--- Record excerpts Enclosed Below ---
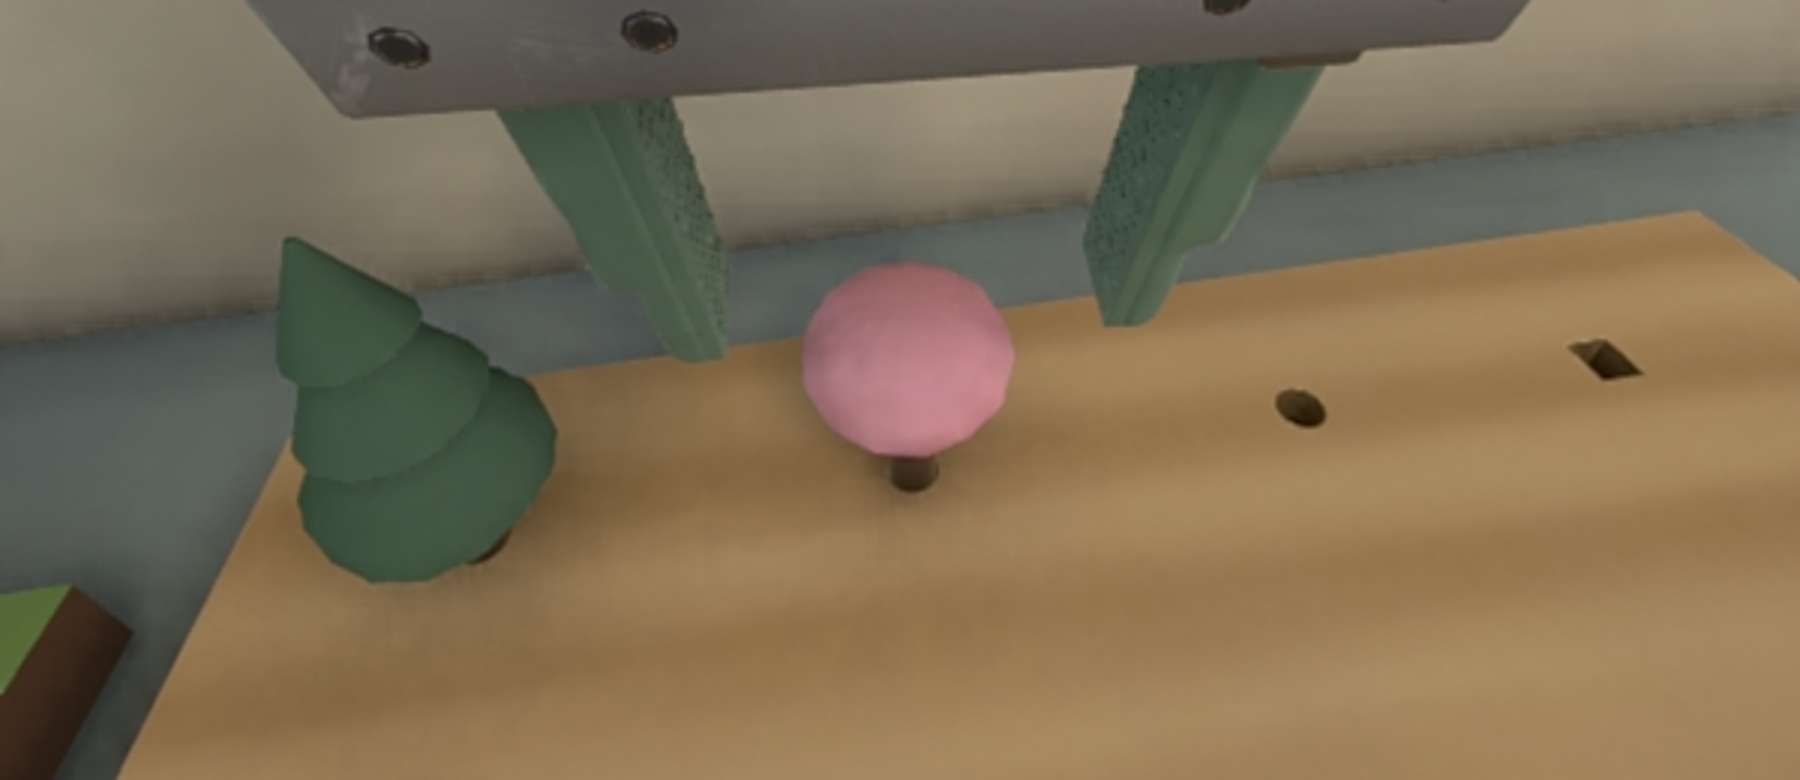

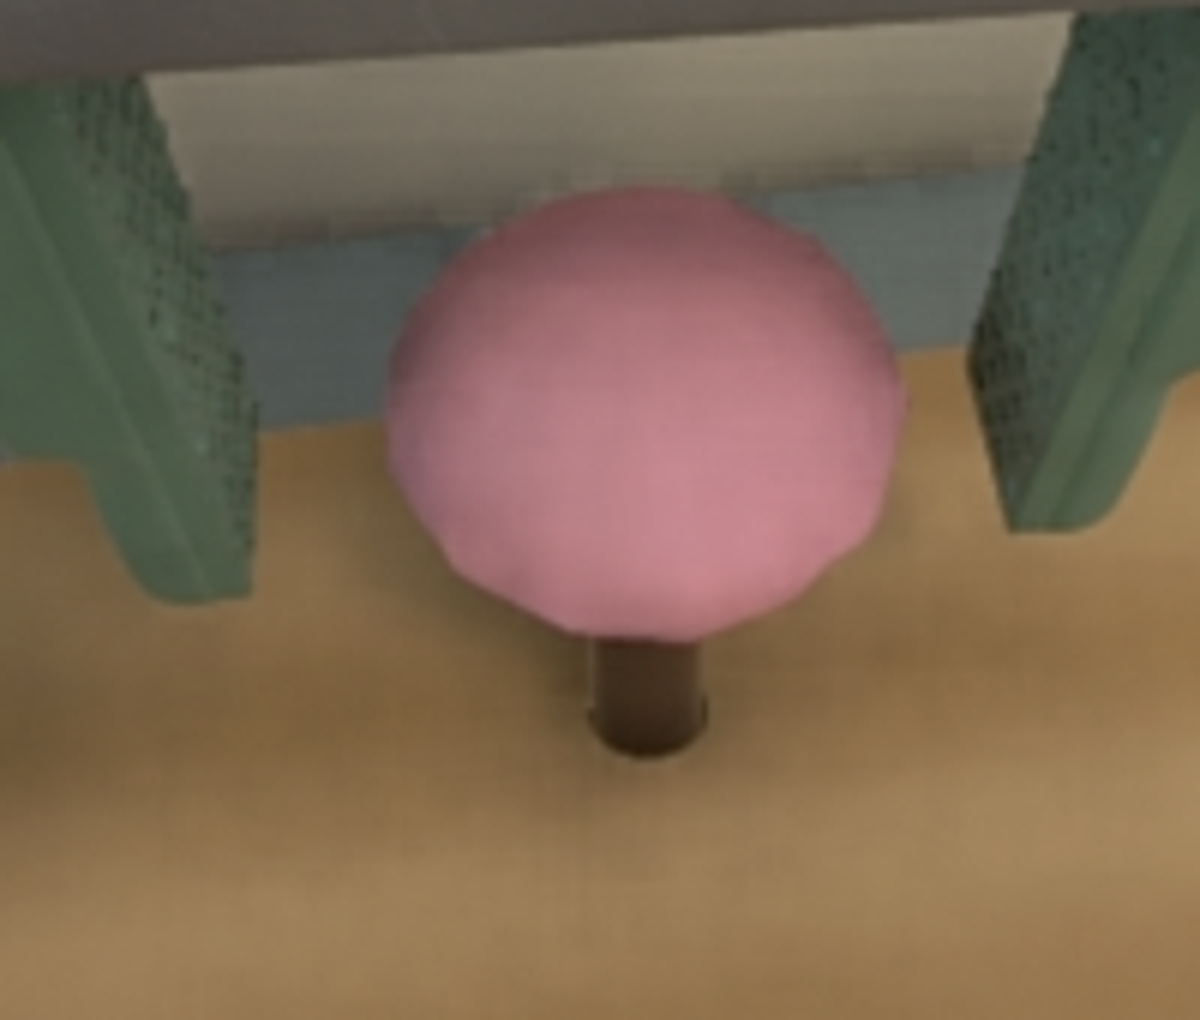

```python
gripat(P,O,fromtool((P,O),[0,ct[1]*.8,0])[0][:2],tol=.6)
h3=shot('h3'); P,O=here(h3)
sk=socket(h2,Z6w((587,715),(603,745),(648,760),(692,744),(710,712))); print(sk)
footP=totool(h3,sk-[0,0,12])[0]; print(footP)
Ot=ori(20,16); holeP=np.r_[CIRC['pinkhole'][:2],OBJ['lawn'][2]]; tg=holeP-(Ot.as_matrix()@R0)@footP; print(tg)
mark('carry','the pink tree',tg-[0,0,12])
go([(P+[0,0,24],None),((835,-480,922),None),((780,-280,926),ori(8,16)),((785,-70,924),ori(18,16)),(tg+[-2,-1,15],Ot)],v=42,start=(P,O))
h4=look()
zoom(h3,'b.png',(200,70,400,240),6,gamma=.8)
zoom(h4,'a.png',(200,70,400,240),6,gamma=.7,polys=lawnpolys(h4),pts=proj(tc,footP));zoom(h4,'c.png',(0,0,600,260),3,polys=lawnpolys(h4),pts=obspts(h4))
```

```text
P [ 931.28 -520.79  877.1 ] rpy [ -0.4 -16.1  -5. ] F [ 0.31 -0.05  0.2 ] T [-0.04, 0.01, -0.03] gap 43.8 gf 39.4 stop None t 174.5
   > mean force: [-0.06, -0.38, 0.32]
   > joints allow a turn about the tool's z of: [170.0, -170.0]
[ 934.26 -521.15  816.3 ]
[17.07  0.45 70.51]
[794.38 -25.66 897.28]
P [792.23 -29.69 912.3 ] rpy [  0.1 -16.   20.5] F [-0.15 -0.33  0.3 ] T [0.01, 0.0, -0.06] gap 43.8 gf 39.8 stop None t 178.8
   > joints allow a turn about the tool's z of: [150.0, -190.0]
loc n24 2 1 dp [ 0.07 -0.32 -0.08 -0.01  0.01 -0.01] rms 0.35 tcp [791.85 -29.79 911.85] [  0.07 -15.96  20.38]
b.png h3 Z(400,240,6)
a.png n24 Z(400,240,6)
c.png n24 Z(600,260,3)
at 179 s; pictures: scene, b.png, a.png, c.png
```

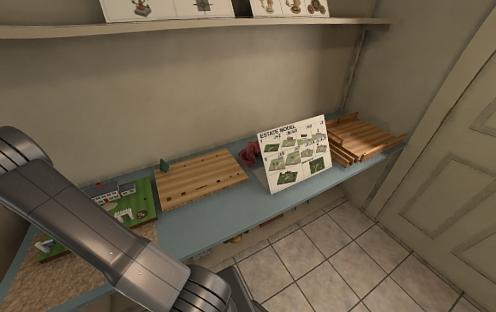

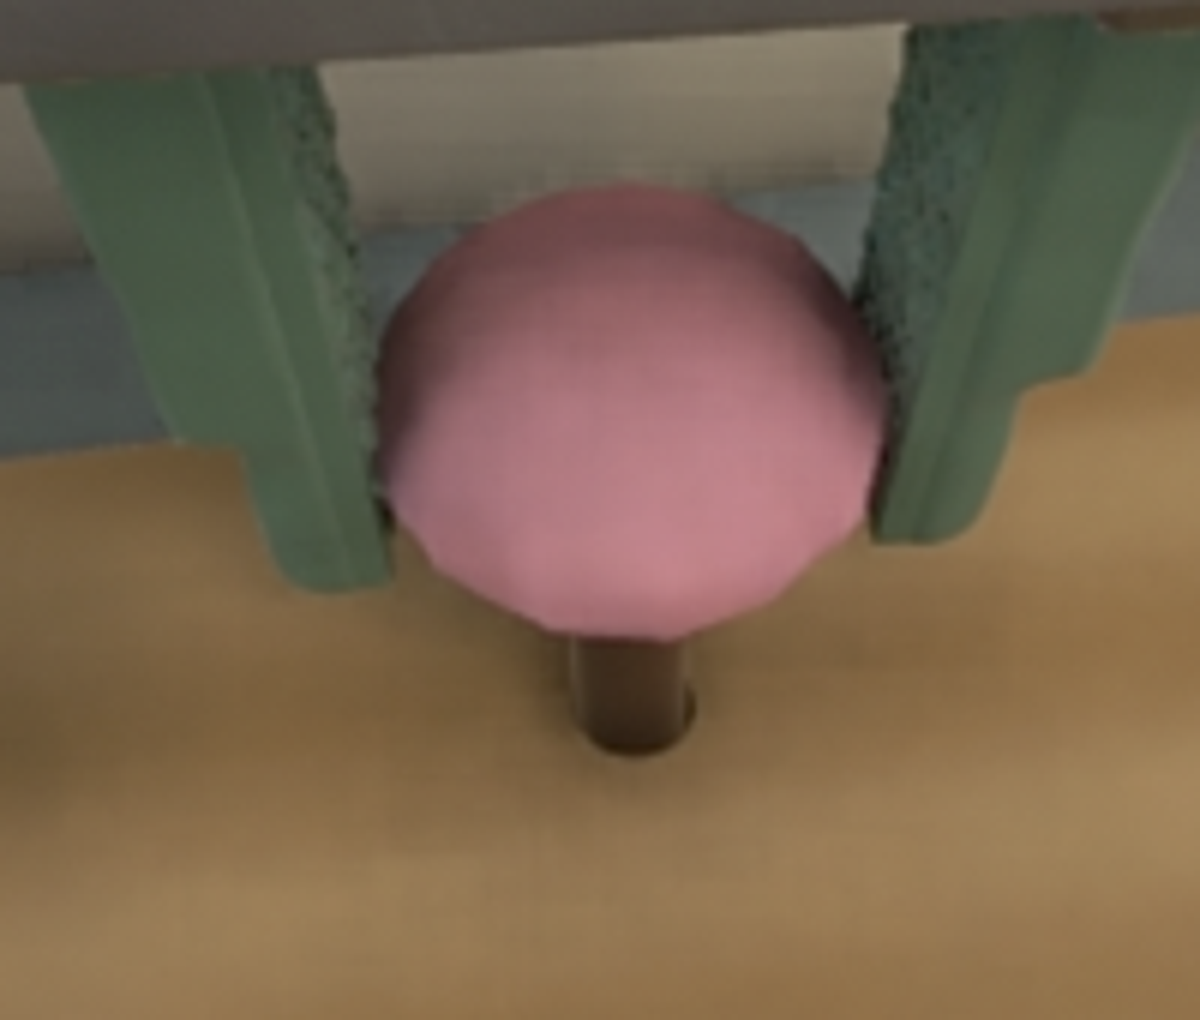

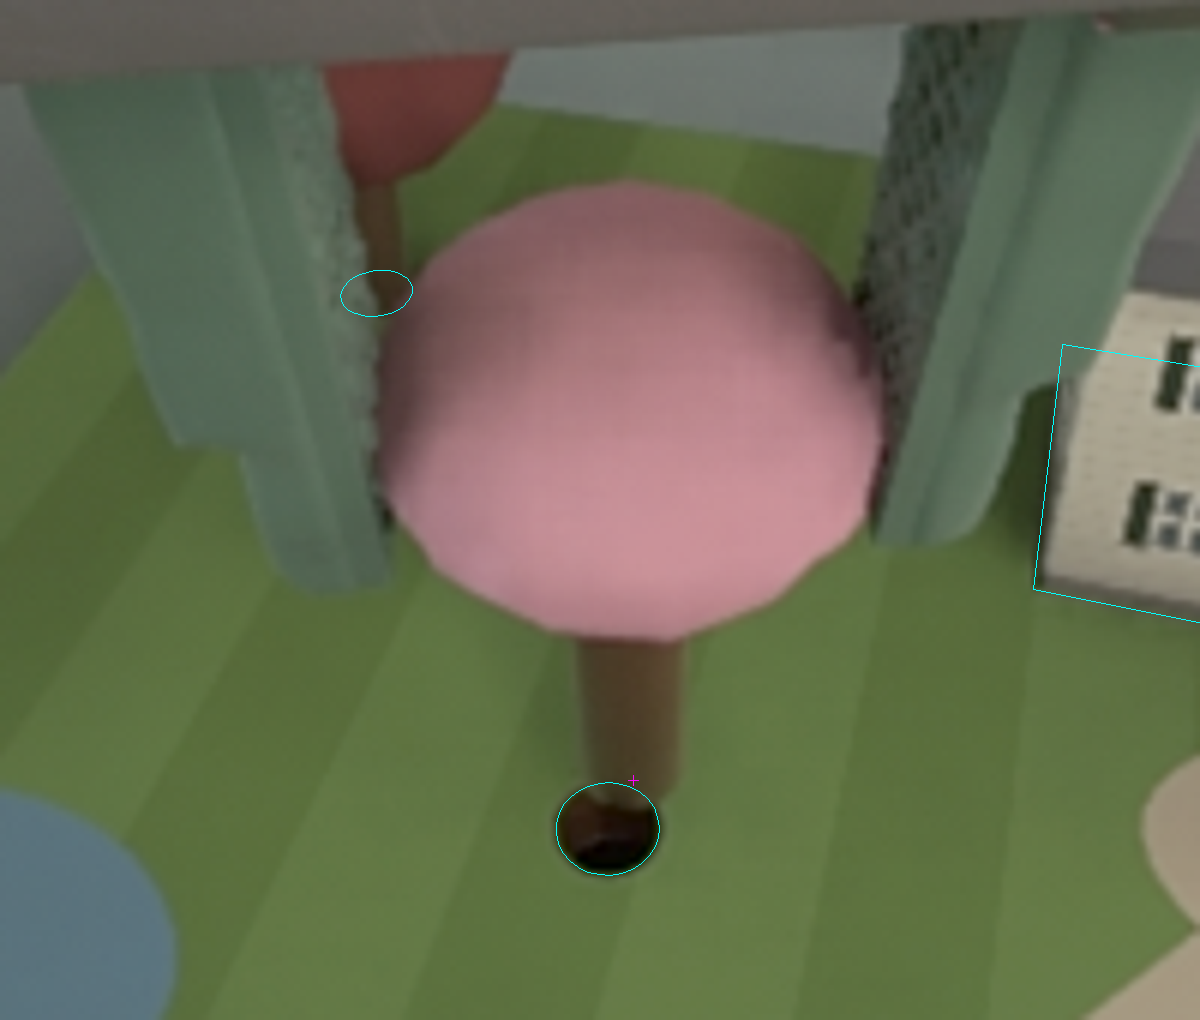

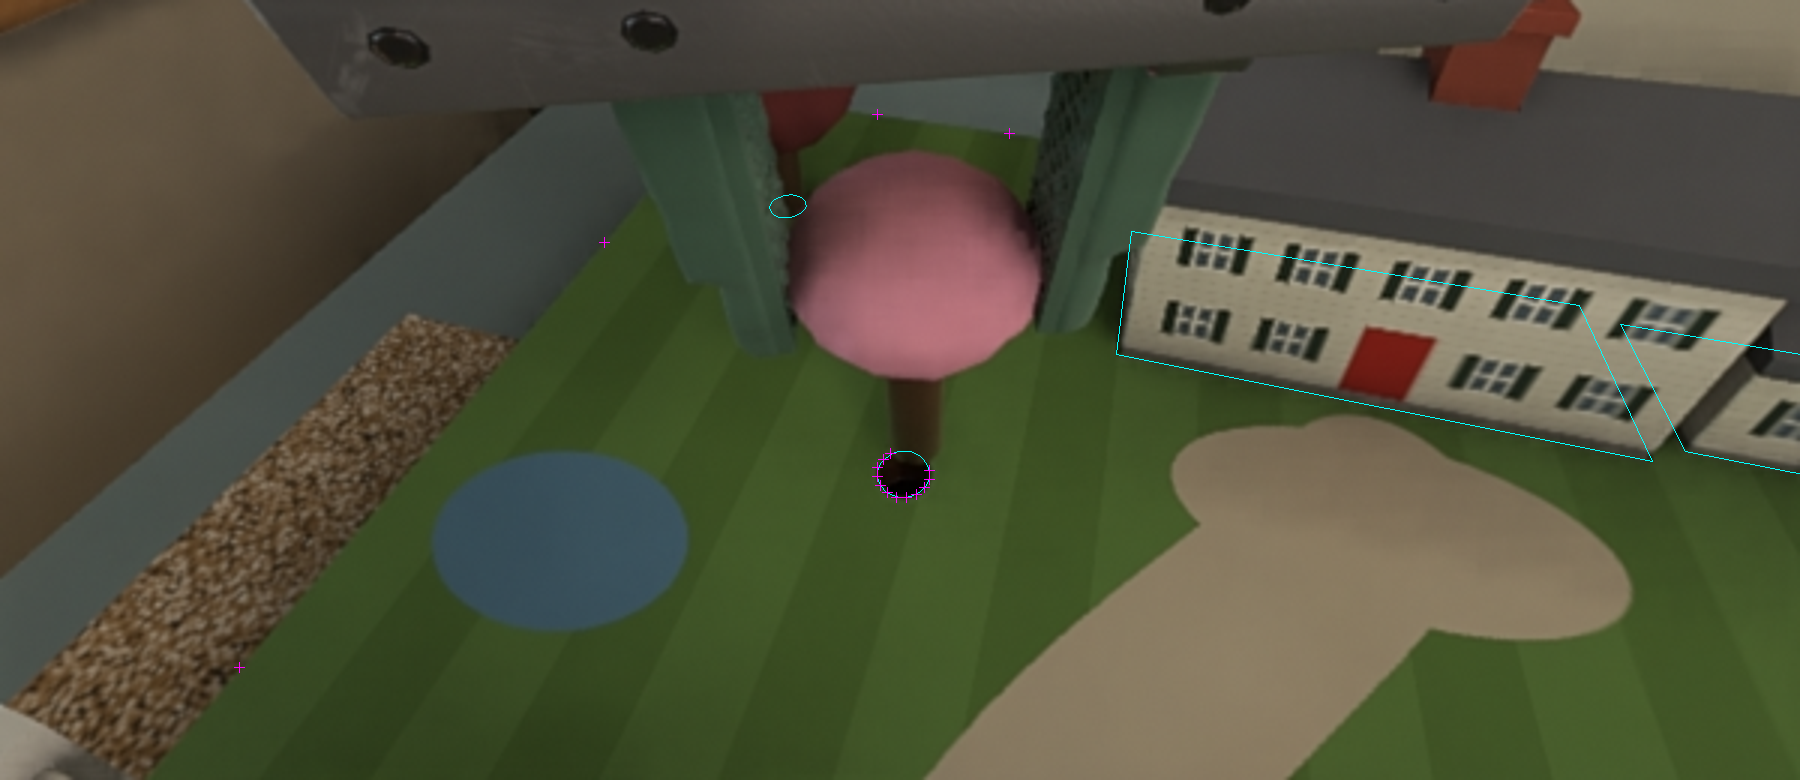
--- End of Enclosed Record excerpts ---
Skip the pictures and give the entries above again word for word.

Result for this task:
```python
gripat(P,O,fromtool((P,O),[0,ct[1]*.8,0])[0][:2],tol=.6)
h3=shot('h3'); P,O=here(h3)
sk=socket(h2,Z6w((587,715),(603,745),(648,760),(692,744),(710,712))); print(sk)
footP=totool(h3,sk-[0,0,12])[0]; print(footP)
Ot=ori(20,16); holeP=np.r_[CIRC['pinkhole'][:2],OBJ['lawn'][2]]; tg=holeP-(Ot.as_matrix()@R0)@footP; print(tg)
mark('carry','the pink tree',tg-[0,0,12])
go([(P+[0,0,24],None),((835,-480,922),None),((780,-280,926),ori(8,16)),((785,-70,924),ori(18,16)),(tg+[-2,-1,15],Ot)],v=42,start=(P,O))
h4=look()
zoom(h3,'b.png',(200,70,400,240),6,gamma=.8)
zoom(h4,'a.png',(200,70,400,240),6,gamma=.7,polys=lawnpolys(h4),pts=proj(tc,footP));zoom(h4,'c.png',(0,0,600,260),3,polys=lawnpolys(h4),pts=obspts(h4))
```

```text
P [ 931.28 -520.79  877.1 ] rpy [ -0.4 -16.1  -5. ] F [ 0.31 -0.05  0.2 ] T [-0.04, 0.01, -0.03] gap 43.8 gf 39.4 stop None t 174.5
   > mean force: [-0.06, -0.38, 0.32]
   > joints allow a turn about the tool's z of: [170.0, -170.0]
[ 934.26 -521.15  816.3 ]
[17.07  0.45 70.51]
[794.38 -25.66 897.28]
P [792.23 -29.69 912.3 ] rpy [  0.1 -16.   20.5] F [-0.15 -0.33  0.3 ] T [0.01, 0.0, -0.06] gap 43.8 gf 39.8 stop None t 178.8
   > joints allow a turn about the tool's z of: [150.0, -190.0]
loc n24 2 1 dp [ 0.07 -0.32 -0.08 -0.01  0.01 -0.01] rms 0.35 tcp [791.85 -29.79 911.85] [  0.07 -15.96  20.38]
b.png h3 Z(400,240,6)
a.png n24 Z(400,240,6)
c.png n24 Z(600,260,3)
at 179 s; pictures: scene, b.png, a.png, c.png
```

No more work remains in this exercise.